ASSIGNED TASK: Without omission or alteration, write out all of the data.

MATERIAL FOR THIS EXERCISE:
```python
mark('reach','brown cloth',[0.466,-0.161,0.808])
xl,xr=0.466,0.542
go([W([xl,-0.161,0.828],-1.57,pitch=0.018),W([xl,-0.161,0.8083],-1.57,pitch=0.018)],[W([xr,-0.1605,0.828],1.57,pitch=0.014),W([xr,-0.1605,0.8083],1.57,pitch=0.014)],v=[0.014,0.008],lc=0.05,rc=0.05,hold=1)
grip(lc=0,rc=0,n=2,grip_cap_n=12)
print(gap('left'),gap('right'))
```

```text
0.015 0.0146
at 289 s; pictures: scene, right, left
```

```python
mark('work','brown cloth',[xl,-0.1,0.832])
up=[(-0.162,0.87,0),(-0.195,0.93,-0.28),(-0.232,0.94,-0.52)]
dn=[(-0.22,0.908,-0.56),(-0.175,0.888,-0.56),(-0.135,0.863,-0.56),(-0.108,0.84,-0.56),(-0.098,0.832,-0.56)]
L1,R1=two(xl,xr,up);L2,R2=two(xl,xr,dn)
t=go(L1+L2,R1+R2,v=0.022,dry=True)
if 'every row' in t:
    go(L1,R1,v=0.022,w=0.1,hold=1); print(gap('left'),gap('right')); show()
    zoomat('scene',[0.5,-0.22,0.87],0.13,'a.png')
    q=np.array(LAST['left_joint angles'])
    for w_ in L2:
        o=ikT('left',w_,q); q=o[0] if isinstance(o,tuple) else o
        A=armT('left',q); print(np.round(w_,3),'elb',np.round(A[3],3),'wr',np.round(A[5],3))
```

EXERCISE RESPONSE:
```python
mark('reach','brown cloth',[0.466,-0.161,0.808])
xl,xr=0.466,0.542
go([W([xl,-0.161,0.828],-1.57,pitch=0.018),W([xl,-0.161,0.8083],-1.57,pitch=0.018)],[W([xr,-0.1605,0.828],1.57,pitch=0.014),W([xr,-0.1605,0.8083],1.57,pitch=0.014)],v=[0.014,0.008],lc=0.05,rc=0.05,hold=1)
grip(lc=0,rc=0,n=2,grip_cap_n=12)
print(gap('left'),gap('right'))
```

```text
0.015 0.0146
at 289 s; pictures: scene, right, left
```

```python
mark('work','brown cloth',[xl,-0.1,0.832])
up=[(-0.162,0.87,0),(-0.195,0.93,-0.28),(-0.232,0.94,-0.52)]
dn=[(-0.22,0.908,-0.56),(-0.175,0.888,-0.56),(-0.135,0.863,-0.56),(-0.108,0.84,-0.56),(-0.098,0.832,-0.56)]
L1,R1=two(xl,xr,up);L2,R2=two(xl,xr,dn)
t=go(L1+L2,R1+R2,v=0.022,dry=True)
if 'every row' in t:
    go(L1,R1,v=0.022,w=0.1,hold=1); print(gap('left'),gap('right')); show()
    zoomat('scene',[0.5,-0.22,0.87],0.13,'a.png')
    q=np.array(LAST['left_joint angles'])
    for w_ in L2:
        o=ikT('left',w_,q); q=o[0] if isinstance(o,tuple) else o
        A=armT('left',q); print(np.round(w_,3),'elb',np.round(A[3],3),'wr',np.round(A[5],3))
```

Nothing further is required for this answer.